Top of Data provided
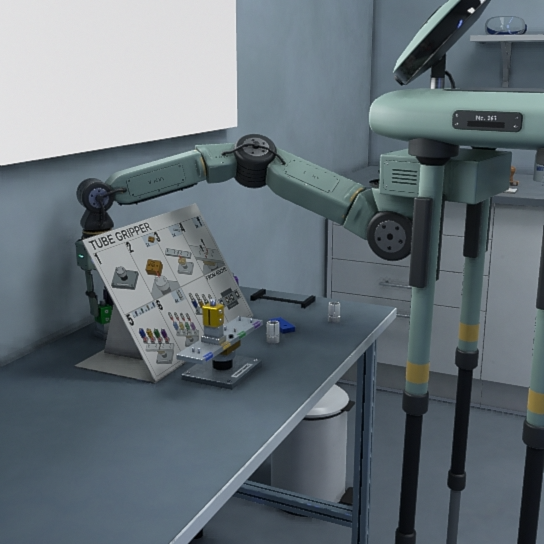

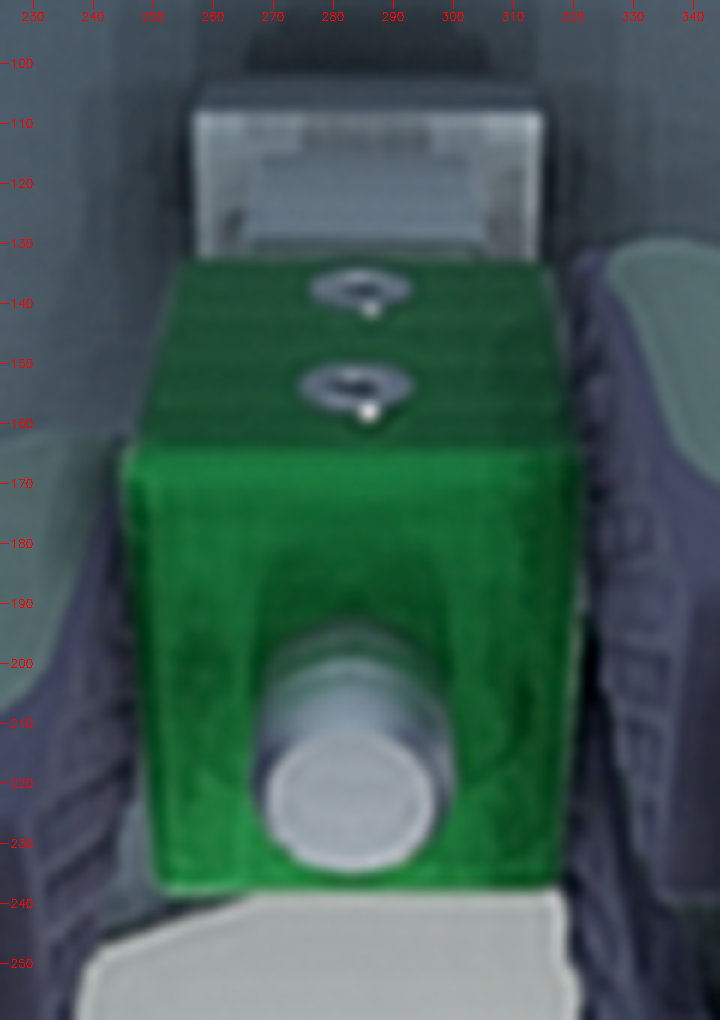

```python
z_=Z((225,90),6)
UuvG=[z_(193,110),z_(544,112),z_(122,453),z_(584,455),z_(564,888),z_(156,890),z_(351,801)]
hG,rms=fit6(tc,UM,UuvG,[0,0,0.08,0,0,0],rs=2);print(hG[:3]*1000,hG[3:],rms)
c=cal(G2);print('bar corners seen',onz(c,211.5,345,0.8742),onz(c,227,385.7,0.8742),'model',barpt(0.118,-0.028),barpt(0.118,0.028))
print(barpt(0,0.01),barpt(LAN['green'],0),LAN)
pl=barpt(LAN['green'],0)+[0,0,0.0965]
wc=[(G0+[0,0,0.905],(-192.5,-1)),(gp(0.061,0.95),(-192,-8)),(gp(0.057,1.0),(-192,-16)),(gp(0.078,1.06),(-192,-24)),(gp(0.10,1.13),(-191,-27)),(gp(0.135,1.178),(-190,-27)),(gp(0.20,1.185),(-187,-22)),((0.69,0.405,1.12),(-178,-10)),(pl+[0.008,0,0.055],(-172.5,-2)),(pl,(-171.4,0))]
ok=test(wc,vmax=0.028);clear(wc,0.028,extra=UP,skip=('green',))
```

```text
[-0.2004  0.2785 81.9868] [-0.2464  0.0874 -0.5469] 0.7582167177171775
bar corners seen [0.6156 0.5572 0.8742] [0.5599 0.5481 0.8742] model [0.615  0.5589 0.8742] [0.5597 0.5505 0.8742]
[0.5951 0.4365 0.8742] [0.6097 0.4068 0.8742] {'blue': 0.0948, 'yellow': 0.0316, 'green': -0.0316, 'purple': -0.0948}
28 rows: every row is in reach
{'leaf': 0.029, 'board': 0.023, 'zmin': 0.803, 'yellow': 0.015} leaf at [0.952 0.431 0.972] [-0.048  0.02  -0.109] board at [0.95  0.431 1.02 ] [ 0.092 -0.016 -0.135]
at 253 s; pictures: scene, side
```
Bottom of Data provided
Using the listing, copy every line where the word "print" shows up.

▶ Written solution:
hG,rms=fit6(tc,UM,UuvG,[0,0,0.08,0,0,0],rs=2);print(hG[:3]*1000,hG[3:],rms)
c=cal(G2);print('bar corners seen',onz(c,211.5,345,0.8742),onz(c,227,385.7,0.8742),'model',barpt(0.118,-0.028),barpt(0.118,0.028))
print(barpt(0,0.01),barpt(LAN['green'],0),LAN)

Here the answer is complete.